Tüm hayvanların önünde göz kapakları. Ancak balığın göz kapağı, yanıp sönen refleksi yoktur.
Doğa onları neden mahrum etti? Ve hiç göz kırpmaları mı gerekiyor?
Neden göz kapaklarına ve göz kırpma refleksine ihtiyacımız var?
Tabii ki, canlıların göz kırpmaları için göz kapaklarına ihtiyaçları vardır. Ve gözleri temizlemek ve nemlendirmek için yanıp sönmek gerekir. Görsel organlar alışılmadık derecede hassastır; yabancı cisimler bunlara girmemelidir.
Memelilerin gözlerini korumak için kirpikleri vardır, bu da toz ve kir riskini azaltır. Yanıp sönen işlemde, bu bariyeri atlayarak gözlere giren tüm kirletici maddeler çıkarılmalıdır.
Sürüngenler ve amfibiler için bu yönü daha da önemlidir, çünkü kirpikleri yoktur. Yılanlarda, göz kapakları birlikte büyür, şeffaf kalır ve eski ciltle birlikte bir tür koruyucu "gözlük" oluşturur.
Gözleri korumak için doğada bir çok uyarlanabilir koruyucu reaksiyon ortaya çıktı ve canlılar için bu korumanın en yüksek ve en “uygun” formu haline gelen göz kırpıyordu.
Ayrıca, yanıp sönen refleks, bir nesnenin yüze, doğrudan gözlere keskin bir şekilde yaklaşması veya hatta onlara dokunması durumunda sizi gözlerinizi kapatmaya zorlar. Bu tepki aynı zamanda bir savunmadır. Öyle ya da böyle, göz kapakları hayatta kalmak için çok önemli olan görme organlarına karşı son engeldir.
Göz kapakları başka hangi korumaları sağlar?
Birçok canlıda göz kapaklarının yanında gözlerini nemlendirmek için az miktarda sıvı salan lakrimal bezler bulunur.Göz kapakları bu sıvıyı eşit olarak dağıtmaya ve görme organlarını kurumasına karşı korur. Sonuçta, sürekli nemlendirilmelidirler.
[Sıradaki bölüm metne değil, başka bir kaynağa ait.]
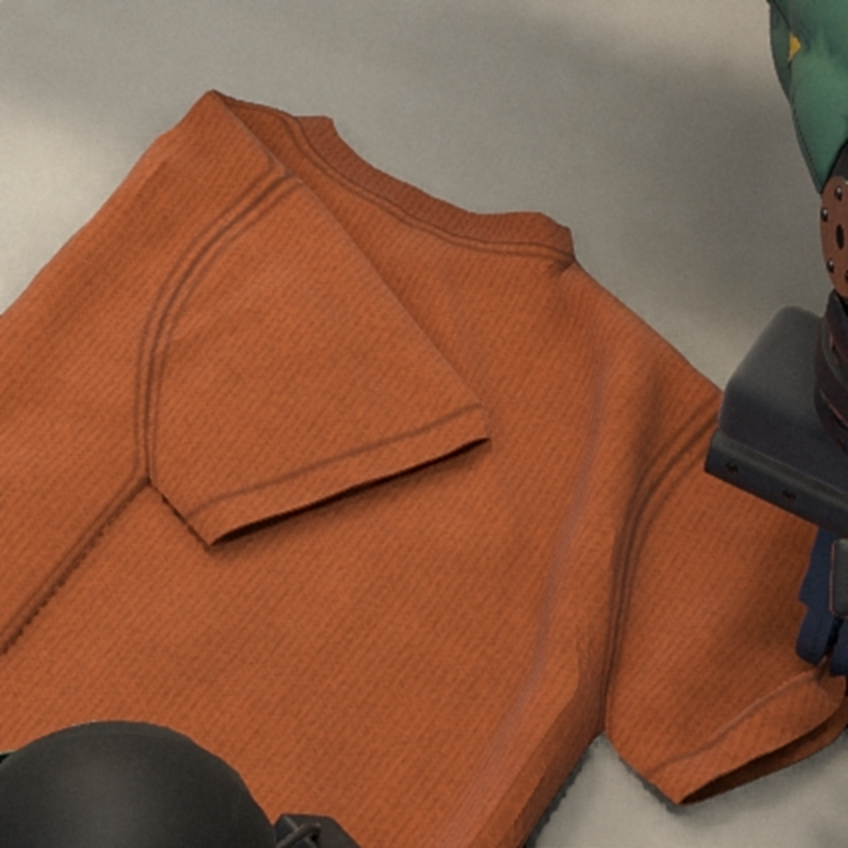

Memeliler ve kuşlar genellikle uyurken veya dinlenirken gözlerini kapatırlar. Göz kapakları görülebiliyor, şu anda tamamen gereksiz olan çok fazla bilgiden kesiliyor ve böylece ruhun dinlenmesine izin veriyor. Bu yön de son derece önemlidir. Böylece gözleriniz açıkken uyuyamazsınız.
Balıklar göz kapakları olmadan ve yanıp sönmeden nasıl yaşar?
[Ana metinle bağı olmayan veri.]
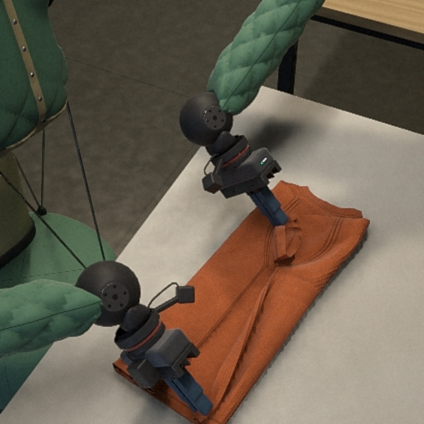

Tüm bu faktörler göz önüne alındığında, birçok insan bile merak edecek: balıklar gözleri korumak ve dolayısıyla hayatta kalmak için gerekli olan göz kapaklarından nasıl dağılıyor? Aslında, her şey çok basit. Göz kapaklarının balığa ihtiyacı yoktur.
Sürekli olarak görsel organları yıkayan, doğal hidrasyon sağlayan suda bulunurlar. Aynı zamanda, tüm kirleri mükemmel bir şekilde yıkar. Evet, birçok balık dibe yakın bir yaşam tarzına öncülük eder ve alt kısımda silt veya kumda uzun süre kazabilir, ancak su kumun aşındırıcı özelliklerini yumuşatır, balığın gözlerine zarar vermesini önler ve nihayetinde herhangi bir kiri temizler.
Balıkların göz zarları, onları gerçekten suya girebilecek hasarlardan koruyacak kadar yoğundur. Bu nedenle, doğada tek gözlü balıklarla buluşmak çok nadirdir. Aynı zamanda, karasal dünyada, bir veya iki görme organına zarar veren hayvanları görmek genellikle gereklidir. Bu özellikle yırtıcı hayvanlar için geçerlidir. Sonuçta, yanıp sönme her zaman kaydedilmez.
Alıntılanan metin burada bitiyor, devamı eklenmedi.